Le transport de marchandises opère le déplacement des biens dans l'espace et, nécessairement, dans le temps (car cette opération n'est pas instantanée, à la différence du transport des informations par les télécommunications auquel on la compare parfois). C'est une fonction technique et économique qui recoupe toutes les autres. Elle est le support indispensable à l'ensemble du système productif, de l'amont à l'aval : des approvisionnements en matières premières à la fabrication et à la distribution des produits finaux, puis au soutien d'après-vente qui accompagne toute leur durée d'utilisation. Le transport contribue, en outre, au circuit de retour des produits après leur consommation, pour leur récupération et le recyclage des déchets. Cette omniprésence, et ce caractère nécessaire du transport, en font une composante majeure de toutes les étapes du développement d'un pays, depuis les stades initiaux jusqu'aux évolutions récentes des économies les plus prospères.
D'un point de vue technique, le transport a les caractéristiques d'une activité industrielle. D'un point de vue organisationnel et juridique, quand il est exécuté par une entreprise spécialisée pour le compte d'un client, il revêt les caractères d'un service : c'est-à-dire d'une relation entre deux parties. Les divers sens du mot fret reflètent bien la diversité des acteurs qui participent au transport et leurs rôles respectifs, dans un fonctionnement de système. Selon le Dictionnaire historique de la langue française d'Alain Rey (Paris, Dictionnaires Le Robert, 1992, 2 vol.), « fret désigne le prix du transport par mer de marchandises (XIIIe s.) – aujourd'hui aussi par route, par avion –, par métonymie et couramment la cargaison elle-même (1596), le prix de location d'un navire (1606) et le louage d'un bateau de transport utilisé au transport de marchandises (1681, à fret), puis s'applique à tout moyen de transport ».
Le double aspect d'autonomie et de dépendance du transport à l'égard des autres activités concerne aussi l'innovation technique, organisationnelle et sociale. Le transport est mû par sa propre dynamique, avec des progrès constants dans les infrastructures, dans les matériels roulants et dans les systèmes d'information pilotant les flux physiques comme les relations commerciales.
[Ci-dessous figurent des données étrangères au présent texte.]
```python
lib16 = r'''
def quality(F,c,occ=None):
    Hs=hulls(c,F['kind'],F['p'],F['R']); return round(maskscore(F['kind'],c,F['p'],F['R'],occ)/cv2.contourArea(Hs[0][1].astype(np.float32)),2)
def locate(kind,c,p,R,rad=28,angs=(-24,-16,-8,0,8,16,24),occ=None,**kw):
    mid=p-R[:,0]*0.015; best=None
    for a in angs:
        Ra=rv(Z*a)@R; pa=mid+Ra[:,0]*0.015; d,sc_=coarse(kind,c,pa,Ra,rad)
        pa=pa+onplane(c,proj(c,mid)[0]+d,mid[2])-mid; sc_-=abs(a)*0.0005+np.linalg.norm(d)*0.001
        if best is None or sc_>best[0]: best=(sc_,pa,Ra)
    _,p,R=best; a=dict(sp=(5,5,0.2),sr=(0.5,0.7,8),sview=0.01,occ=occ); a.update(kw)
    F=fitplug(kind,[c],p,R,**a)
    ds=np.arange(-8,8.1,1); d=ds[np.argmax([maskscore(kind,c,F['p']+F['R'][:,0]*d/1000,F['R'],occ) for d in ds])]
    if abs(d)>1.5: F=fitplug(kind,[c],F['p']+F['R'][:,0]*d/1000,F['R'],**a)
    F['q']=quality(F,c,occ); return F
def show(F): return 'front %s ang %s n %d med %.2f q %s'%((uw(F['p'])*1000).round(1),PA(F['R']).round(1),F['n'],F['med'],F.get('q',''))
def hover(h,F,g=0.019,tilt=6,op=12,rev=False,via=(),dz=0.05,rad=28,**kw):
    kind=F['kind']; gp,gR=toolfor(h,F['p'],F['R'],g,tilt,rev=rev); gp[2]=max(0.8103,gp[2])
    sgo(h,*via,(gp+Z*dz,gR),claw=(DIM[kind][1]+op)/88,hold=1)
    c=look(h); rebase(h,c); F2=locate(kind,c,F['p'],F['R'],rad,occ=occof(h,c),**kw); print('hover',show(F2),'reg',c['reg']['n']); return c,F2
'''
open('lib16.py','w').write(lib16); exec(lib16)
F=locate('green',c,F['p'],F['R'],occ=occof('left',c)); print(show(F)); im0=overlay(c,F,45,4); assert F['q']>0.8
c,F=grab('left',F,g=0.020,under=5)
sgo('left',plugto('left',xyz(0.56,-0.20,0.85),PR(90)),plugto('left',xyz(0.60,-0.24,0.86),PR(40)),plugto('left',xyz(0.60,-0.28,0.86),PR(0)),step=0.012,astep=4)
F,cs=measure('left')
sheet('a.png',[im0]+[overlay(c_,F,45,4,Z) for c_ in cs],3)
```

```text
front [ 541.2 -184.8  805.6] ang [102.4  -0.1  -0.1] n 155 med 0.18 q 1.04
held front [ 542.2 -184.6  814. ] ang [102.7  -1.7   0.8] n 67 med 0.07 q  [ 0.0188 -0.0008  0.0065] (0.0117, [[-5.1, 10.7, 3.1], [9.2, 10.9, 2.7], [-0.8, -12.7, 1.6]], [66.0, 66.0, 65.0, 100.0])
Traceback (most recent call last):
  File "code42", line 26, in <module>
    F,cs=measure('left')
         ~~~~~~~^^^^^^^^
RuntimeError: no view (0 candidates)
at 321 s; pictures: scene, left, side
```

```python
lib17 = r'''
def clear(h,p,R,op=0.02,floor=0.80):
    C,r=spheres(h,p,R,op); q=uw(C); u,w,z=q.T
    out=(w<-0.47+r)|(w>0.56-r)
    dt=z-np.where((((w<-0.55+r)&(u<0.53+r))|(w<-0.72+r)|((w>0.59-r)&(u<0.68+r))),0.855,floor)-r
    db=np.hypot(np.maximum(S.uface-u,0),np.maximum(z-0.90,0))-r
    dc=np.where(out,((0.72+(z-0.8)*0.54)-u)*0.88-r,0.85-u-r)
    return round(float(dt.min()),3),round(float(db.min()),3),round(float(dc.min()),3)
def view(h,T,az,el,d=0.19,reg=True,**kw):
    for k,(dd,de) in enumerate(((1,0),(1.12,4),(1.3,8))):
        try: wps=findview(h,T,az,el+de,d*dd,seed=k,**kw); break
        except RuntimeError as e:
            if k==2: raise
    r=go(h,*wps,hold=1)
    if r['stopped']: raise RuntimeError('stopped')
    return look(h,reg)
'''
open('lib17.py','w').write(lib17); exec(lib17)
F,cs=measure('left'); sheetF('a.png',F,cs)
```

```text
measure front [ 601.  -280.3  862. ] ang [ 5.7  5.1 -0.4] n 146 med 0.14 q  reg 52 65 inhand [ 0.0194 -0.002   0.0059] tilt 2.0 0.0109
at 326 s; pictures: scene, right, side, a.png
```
En même temps, il reçoit directement les effets de l'innovation des autres branches, dans le fonctionnement desquelles il s'insère. Dans le présent article, le transport est envisagé comme un process industriel. Dans l'article suivant [AG 8 006], on examinera comment il s'intègre dans des organisations logistiques plus larges et comment, par ses effets externes, il a une forte dimension politique et sociale.